Другой мифологический стереотип, обыгрываемый Бергманом, — стереотип злой дочери и доброй падчерицы. У Бергмана беременная колдунья, приемыш, рабочая лошадка — явное зло и явная темная сторона, а своевольная, изнеженная белоручка Карин так же очевидно олицетворяет свет. И она поругана и убита не для того, для чего в «Морозко» вторая из сестер измазана дегтем и посажена на свинью. Карин слишком хороша для Леса. Она слишком целомудренна, безоглядна, неосторожна, царственно небрежна, у нее слишком нежные руки, слишком светлые волосы, слишком чистый лоб. Ее смерть, как всякая мифологическая смерть, — плодотворна, она порождает главное — зримое, осязаемое чудо источника. Так вся история обретает черты мифа о происхождении, в данном случае — происхождении источника, ибо результат мифа — результат мифического события, не аллегория и не дидактика, а обновление, до-создание физического мира. Энергия мифологической смерти, мифологического соития преобразует реальность в ее чувственном воплощении. При этом смерть Карин — не спасительная жертва, она одновременно разрушительна, поскольку уничтожает саму возможность абсолютной чистоты, абсолютной гармонии. Лес может присвоить ее и овладеть ею лишь убив. Карин и Лес несовместимы, как несовместима Карин и со своей темноволосой спутницей, и с вечером (старостью, увяданием, местью), и с тяжестью дальнего пути. Карин — утренний цветок. После ее смерти, как после смерти Авеля, сбывается смерть как таковая, сбывается смертность, бренность, конечность жизни. И месть не уравновешивает — она предсказывает грядущую ночь, завершает цикл, зовет закат. Чтобы научиться жить — приходится учиться убивать. Мифологическое время кончается — кончается время впервые происходящих событий. Наступает история, наступает культура — дурная бесконечность приукрашивающихся, обрастающих подробностями повторений. И действие логично переносится из произвола природы, из лесного классического просцениума — в тесноту рукотворных помещений, где свершается бессильный, бессмысленный акт мщения. И лишь под конец, в свете свершающегося чуда, дающего смысл произошедшему, — в свете рождения источника — герои выходят из Дома и идут в Лес, под открытое всевидящее небо.

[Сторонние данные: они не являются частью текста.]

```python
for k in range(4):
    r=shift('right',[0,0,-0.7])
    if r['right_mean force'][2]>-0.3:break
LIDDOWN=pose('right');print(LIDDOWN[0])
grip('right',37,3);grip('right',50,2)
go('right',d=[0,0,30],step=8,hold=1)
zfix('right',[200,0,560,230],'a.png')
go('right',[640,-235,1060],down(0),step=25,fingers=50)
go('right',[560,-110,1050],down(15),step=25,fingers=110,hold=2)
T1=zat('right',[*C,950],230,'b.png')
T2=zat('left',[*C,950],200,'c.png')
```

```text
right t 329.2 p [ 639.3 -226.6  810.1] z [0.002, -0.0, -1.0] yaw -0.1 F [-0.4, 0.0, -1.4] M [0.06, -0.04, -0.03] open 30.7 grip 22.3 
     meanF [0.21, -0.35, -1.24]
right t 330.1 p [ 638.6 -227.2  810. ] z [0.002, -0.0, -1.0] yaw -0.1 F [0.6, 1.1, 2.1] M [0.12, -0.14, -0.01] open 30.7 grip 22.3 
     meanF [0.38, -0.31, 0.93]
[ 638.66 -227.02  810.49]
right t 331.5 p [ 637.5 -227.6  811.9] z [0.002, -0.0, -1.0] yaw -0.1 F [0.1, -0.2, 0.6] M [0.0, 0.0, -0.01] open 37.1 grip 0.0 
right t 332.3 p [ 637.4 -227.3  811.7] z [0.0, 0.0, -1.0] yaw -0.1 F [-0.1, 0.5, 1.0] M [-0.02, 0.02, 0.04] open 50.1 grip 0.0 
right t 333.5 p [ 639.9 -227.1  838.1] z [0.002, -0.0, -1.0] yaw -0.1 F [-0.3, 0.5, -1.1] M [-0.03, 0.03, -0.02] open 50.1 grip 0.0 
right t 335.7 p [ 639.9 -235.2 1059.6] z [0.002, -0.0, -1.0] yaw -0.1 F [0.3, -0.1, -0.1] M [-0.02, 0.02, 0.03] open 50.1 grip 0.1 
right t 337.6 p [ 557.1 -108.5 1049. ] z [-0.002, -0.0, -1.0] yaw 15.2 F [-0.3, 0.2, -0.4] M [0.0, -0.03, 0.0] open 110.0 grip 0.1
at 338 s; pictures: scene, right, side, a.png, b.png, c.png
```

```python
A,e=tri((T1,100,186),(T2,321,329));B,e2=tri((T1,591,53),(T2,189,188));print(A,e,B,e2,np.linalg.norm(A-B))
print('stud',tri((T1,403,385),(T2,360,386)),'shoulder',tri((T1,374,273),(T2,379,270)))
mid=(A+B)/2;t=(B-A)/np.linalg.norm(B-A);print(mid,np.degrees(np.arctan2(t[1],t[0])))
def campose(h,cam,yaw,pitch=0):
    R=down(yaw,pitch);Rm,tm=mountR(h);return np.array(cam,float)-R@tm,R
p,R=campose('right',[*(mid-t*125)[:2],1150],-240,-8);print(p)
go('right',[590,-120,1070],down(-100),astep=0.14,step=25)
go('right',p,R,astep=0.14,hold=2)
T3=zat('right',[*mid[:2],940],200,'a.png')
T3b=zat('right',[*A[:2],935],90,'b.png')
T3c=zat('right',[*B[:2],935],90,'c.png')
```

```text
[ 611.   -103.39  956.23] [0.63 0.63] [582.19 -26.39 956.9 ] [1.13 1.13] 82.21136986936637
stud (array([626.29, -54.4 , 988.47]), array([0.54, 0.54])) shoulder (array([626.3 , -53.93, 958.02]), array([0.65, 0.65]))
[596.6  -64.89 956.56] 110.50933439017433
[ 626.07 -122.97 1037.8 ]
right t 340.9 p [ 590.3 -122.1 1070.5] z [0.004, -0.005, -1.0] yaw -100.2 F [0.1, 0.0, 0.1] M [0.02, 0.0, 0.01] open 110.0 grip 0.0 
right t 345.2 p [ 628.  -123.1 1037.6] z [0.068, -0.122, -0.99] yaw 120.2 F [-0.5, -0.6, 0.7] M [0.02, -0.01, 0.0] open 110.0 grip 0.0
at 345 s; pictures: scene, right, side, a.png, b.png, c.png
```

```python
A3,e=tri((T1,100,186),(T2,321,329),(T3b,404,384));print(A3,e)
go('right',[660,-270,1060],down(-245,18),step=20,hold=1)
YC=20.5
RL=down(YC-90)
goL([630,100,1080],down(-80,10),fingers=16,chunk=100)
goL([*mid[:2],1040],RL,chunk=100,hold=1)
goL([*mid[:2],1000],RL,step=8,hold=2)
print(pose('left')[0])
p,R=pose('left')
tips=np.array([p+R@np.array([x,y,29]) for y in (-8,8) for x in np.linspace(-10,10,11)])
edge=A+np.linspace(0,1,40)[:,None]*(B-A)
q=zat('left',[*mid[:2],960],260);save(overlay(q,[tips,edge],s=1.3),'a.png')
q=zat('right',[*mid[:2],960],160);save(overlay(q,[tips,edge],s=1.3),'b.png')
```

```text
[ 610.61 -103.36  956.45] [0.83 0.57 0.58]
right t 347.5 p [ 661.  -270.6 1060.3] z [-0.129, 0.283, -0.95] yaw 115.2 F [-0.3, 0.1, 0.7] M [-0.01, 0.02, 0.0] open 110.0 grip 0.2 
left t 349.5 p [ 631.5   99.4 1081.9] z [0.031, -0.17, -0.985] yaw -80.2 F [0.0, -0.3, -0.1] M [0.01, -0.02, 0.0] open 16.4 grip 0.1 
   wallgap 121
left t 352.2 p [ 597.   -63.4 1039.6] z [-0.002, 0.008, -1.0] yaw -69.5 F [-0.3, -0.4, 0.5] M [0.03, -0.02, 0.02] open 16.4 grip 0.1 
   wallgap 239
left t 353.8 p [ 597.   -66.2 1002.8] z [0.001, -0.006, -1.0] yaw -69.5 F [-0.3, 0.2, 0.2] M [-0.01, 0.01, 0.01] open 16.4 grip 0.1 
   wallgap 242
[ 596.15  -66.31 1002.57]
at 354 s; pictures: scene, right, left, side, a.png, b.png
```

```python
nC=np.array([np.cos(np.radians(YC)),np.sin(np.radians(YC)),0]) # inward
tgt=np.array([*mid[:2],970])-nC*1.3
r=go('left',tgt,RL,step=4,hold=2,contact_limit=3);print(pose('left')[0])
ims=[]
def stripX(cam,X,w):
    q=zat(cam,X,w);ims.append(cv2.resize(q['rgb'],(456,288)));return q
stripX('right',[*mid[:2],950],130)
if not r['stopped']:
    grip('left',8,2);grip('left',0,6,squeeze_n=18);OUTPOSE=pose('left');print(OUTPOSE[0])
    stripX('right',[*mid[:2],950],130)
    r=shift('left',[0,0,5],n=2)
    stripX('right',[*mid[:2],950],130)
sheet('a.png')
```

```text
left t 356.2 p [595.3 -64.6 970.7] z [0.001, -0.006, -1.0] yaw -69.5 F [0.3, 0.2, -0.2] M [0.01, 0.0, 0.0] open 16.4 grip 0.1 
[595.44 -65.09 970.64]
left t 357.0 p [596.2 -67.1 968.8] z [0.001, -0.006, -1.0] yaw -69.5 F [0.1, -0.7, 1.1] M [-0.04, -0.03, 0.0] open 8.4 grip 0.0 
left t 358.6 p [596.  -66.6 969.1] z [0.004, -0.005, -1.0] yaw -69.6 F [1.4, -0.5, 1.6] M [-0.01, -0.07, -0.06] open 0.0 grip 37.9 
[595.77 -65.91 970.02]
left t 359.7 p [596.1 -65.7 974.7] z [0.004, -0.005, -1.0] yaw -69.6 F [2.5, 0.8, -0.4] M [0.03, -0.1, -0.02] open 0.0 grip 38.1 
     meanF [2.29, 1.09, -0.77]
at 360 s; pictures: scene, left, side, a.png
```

Миф — это всегда однажды и всегда каждый миг. Каждое утро в лучах желтого солнца просыпается беззащитная и беспомощная красота. Каждый день она гибнет в немой мрачной чаще. И каждый вечер обагрен кровью.
Персона
«Персона» — термин юнгианской психологии, означающий искусственно создаваемый образ «я» — каким я хочу быть в восприятии других. «Персона» — это социально навязанная маска и в то же время — защита от притязаний внешнего мира. Невидимая личина, изменяющая поведение, жесты, восприятие реальности.
Конфликт подлинного «я» («самости») и «я» социального («персоны») — центральная психологическая коллизия в творчестве Бергмана. Но не потому, что он был прилежным учеником Юнга, а потому, что это, вероятно, единственная коллизия его собственной душевной жизни, которую ему вполне успешно удалось разрешить. Ему удалось излечиться, сбежав от терзавшего с детства невроза в мир театра, в мир игры, где маски свободно снимаются и надеваются, не прирастая к лицу навеки.
В фильмах Бергмана конфликт, обусловленный властью «персоны» над человеком, мучителен и страшен, но в принципе — разрешим. От маски можно избавиться. Пусть ценой утраты иллюзий, ценой лжи и предательства, ценой страданий, своих и чужих, — но все-таки вырваться из ловушки, из этих неосязаемых пут, сковывающих волю, вынуждающих человека изо дня в день до конца жизни играть одну и ту же ненавистную роль. Весь анархизм «Лета с Моникой» и ностальгия «Летней игры», изощренные провокации «Лица» и чувственная тяжесть «Молчания» — не что иное, как попытка облечь в сюжеты и образы одну историю — историю бегства из душевной тюрьмы на свободу.